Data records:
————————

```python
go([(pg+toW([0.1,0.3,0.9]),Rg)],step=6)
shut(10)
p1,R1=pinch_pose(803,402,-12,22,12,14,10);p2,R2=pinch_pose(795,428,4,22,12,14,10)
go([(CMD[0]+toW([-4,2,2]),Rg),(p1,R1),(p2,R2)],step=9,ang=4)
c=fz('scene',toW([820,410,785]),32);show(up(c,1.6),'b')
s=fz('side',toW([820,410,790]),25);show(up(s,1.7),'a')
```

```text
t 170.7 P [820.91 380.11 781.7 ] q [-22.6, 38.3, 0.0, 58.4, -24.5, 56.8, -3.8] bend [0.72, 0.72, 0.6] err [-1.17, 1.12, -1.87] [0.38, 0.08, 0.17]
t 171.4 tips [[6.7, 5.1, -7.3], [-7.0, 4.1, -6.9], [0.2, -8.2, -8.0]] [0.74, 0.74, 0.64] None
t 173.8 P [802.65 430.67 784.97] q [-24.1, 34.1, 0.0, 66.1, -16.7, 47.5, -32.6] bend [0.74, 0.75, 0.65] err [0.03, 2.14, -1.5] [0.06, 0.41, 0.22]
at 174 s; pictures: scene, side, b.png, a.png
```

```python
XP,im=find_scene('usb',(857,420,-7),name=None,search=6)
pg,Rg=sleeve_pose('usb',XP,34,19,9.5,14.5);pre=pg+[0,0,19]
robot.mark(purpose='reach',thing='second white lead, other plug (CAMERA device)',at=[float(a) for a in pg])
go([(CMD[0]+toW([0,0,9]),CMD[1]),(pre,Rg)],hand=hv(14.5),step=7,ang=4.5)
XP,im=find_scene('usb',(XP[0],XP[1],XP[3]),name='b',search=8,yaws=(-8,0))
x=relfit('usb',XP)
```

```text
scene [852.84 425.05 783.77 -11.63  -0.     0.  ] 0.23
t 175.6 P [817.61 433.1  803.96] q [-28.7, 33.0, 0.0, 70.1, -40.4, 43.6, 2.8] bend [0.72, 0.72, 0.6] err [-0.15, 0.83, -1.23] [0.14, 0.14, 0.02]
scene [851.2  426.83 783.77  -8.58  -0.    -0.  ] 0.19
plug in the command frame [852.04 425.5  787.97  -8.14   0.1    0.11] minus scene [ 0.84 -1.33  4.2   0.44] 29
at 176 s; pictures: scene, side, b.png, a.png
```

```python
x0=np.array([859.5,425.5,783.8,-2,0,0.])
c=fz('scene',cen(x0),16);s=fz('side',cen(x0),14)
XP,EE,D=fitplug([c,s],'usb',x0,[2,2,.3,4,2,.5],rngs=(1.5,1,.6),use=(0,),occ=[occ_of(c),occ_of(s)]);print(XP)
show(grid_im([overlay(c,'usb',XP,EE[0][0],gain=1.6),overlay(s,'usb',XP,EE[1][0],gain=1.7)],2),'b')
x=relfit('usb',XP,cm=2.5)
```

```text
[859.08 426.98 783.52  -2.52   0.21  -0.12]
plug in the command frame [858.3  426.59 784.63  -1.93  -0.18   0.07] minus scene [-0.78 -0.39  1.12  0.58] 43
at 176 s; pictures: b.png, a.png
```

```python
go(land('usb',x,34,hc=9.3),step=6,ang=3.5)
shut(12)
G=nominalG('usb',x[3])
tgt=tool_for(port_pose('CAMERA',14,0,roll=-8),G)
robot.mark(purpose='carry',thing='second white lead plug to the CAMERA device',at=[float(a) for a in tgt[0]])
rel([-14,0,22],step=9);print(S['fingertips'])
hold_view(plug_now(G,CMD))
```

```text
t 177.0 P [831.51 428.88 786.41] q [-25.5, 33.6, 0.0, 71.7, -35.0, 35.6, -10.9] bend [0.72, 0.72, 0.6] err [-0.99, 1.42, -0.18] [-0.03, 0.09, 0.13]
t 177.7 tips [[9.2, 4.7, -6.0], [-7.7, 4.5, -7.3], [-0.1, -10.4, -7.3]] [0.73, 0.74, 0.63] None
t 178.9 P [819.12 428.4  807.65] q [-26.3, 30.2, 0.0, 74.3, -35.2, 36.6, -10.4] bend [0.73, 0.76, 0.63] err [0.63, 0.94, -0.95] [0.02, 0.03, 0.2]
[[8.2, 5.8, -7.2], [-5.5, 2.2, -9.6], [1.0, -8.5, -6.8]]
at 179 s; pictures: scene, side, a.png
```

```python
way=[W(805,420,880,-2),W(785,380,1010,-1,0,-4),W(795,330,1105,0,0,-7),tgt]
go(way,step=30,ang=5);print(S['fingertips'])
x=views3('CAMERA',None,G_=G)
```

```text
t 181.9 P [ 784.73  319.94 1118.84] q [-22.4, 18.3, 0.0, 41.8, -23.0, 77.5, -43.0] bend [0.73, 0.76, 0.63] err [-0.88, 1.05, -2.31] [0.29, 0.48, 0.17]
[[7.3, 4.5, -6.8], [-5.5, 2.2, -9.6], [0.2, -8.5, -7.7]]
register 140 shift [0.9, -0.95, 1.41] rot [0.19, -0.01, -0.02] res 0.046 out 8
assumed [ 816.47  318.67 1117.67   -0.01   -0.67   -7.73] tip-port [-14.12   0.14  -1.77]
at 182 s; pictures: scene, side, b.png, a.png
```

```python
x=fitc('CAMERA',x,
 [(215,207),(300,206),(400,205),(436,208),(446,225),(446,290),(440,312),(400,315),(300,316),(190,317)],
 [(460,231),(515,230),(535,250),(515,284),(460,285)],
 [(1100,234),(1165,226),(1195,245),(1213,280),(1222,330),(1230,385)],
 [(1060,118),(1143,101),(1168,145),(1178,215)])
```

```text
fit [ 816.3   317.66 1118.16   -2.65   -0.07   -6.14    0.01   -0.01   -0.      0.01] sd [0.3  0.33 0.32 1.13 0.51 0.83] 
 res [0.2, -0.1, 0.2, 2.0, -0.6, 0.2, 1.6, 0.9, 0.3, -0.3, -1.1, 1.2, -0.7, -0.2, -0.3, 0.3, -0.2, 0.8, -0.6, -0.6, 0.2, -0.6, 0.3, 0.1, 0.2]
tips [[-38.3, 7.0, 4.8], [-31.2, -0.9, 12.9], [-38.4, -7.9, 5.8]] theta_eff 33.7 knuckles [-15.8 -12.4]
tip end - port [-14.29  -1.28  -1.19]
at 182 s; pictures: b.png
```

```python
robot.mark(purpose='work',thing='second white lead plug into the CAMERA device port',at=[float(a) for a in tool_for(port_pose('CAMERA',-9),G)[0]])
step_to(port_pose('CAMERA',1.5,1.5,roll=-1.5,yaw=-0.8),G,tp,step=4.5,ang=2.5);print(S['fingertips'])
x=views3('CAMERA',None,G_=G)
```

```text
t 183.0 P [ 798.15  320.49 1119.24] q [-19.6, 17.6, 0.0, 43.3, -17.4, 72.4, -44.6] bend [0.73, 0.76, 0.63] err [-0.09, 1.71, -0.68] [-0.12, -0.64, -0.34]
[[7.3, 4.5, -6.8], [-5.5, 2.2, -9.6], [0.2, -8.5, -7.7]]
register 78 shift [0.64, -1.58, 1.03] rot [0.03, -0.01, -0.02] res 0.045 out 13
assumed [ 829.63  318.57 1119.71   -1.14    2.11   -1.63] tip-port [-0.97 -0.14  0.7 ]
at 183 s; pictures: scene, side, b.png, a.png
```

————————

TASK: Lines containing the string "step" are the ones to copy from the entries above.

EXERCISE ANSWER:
go([(pg+toW([0.1,0.3,0.9]),Rg)],step=6)
go([(CMD[0]+toW([-4,2,2]),Rg),(p1,R1),(p2,R2)],step=9,ang=4)
go([(CMD[0]+toW([0,0,9]),CMD[1]),(pre,Rg)],hand=hv(14.5),step=7,ang=4.5)
go(land('usb',x,34,hc=9.3),step=6,ang=3.5)
rel([-14,0,22],step=9);print(S['fingertips'])
go(way,step=30,ang=5);print(S['fingertips'])
step_to(port_pose('CAMERA',1.5,1.5,roll=-1.5,yaw=-0.8),G,tp,step=4.5,ang=2.5);print(S['fingertips'])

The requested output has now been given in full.